To amend the Public Health Service Act to limit the liability of health care professionals who volunteer to provide health care services in response to a disaster.


April 4, 2017

Mrs. Blackburn (for herself, Mr. Ruppersberger, Mr. Bera, Mr. Roe of Tennessee, Mr. Bucshon, and Mr. David Scott of Georgia) introduced the following bill; which was referred to the Committee on Energy and Commerce, and in addition to the Committee on the Judiciary, for a period to be subsequently determined by the Speaker, in each case for consideration of such provisions as fall within the jurisdiction of the committee concerned


To amend the Public Health Service Act to limit the liability of health care professionals who volunteer to provide health care services in response to a disaster.

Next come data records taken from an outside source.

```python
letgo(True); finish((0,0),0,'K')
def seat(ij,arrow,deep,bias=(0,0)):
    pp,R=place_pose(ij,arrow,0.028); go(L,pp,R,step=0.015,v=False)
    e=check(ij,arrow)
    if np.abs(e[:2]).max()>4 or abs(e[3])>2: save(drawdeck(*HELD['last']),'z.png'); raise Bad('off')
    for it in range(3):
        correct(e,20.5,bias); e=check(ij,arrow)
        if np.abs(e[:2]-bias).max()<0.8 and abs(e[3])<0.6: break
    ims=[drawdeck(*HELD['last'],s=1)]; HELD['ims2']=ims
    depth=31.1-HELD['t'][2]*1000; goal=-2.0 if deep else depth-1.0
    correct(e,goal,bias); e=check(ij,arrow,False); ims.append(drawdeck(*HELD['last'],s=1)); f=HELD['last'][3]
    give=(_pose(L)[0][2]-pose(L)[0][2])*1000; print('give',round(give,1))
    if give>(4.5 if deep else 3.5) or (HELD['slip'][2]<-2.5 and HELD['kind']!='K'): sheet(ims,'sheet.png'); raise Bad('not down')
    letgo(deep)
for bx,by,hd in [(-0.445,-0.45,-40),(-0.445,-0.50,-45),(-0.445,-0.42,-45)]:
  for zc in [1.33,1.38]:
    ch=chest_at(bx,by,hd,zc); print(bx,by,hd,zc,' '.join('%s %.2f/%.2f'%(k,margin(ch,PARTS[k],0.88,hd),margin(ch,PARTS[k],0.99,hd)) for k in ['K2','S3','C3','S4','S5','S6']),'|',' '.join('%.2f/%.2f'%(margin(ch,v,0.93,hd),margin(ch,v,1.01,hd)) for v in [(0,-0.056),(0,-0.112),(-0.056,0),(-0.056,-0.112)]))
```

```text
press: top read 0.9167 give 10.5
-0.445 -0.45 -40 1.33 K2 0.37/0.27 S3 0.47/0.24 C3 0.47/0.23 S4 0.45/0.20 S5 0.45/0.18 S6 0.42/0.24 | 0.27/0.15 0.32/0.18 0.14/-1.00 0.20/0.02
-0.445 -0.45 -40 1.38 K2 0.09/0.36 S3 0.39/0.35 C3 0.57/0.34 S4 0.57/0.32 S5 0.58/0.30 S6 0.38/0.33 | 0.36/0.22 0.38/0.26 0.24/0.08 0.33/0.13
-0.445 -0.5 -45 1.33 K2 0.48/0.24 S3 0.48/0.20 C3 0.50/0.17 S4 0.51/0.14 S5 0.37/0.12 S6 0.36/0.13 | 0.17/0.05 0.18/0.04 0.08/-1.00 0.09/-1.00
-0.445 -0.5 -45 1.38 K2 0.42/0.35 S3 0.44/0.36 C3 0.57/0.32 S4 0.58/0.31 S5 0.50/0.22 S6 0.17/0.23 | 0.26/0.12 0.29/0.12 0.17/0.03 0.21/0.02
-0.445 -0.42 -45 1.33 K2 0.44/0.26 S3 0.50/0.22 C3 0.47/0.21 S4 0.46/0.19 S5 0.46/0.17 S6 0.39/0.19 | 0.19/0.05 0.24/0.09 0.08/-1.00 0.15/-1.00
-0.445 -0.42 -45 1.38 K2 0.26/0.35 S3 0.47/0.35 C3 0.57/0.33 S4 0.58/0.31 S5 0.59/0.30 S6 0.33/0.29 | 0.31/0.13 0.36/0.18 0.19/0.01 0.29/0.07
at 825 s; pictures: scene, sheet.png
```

Be it enacted by the Senate and House of Representatives of the United States of America in Congress assembled,

SECTION 1. Short title.

This Act may be cited as the “Good Samaritan Health Professionals Act of 2017”.

SEC. 2. Limitation on liability for volunteer health care professionals.

(a) In general.—Title II of the Public Health Service Act (42 U.S.C. 202 et seq.) is amended by inserting after section 224 the following:

“SEC. 224A. Limitation on liability for volunteer health care professionals.

“(a) Limitation on liability.—Except as provided in subsection (b), a health care professional shall not be liable under Federal or State law for any harm caused by an act or omission of the professional if—

“(1) the professional is serving as a volunteer for purposes of responding to a disaster; and

“(2) the act or omission occurs—

“(A) during the period of the disaster, as determined under the laws listed in subsection (e)(1);

“(B) in the health care professional’s capacity as a volunteer; and

“(C) in a good faith belief that the individual being treated is in need of health care services.

“(b) Exceptions.—Subsection (a) does not apply if—

“(1) the harm was caused by an act or omission constituting willful or criminal misconduct, gross negligence, reckless misconduct, or a conscious flagrant indifference to the rights or safety of the individual harmed by the health care professional; or

“(2) the health care professional rendered the health care services under the influence (as determined pursuant to applicable State law) of intoxicating alcohol or an intoxicating drug.

“(c) Standard of proof.—In any civil action or proceeding against a health care professional claiming that the limitation in subsection (a) applies, the plaintiff shall have the burden of proving by clear and convincing evidence the extent to which limitation does not apply.

“(d) Preemption.—

“(1) IN GENERAL.—This section preempts the laws of a State or any political subdivision of a State to the extent that such laws are inconsistent with this section, unless such laws provide greater protection from liability.

“(2) VOLUNTEER PROTECTION ACT.—Protections afforded by this section are in addition to those provided by the Volunteer Protection Act of 1997.

“(e) Definitions.—In this section:

“(1) The term ‘disaster’ means—

“(A) a national emergency declared by the President under the National Emergencies Act;

“(B) an emergency or major disaster declared by the President under the Robert T. Stafford Disaster Relief and Emergency Assistance Act; or

“(C) a public health emergency determined by the Secretary under section 319 of this Act.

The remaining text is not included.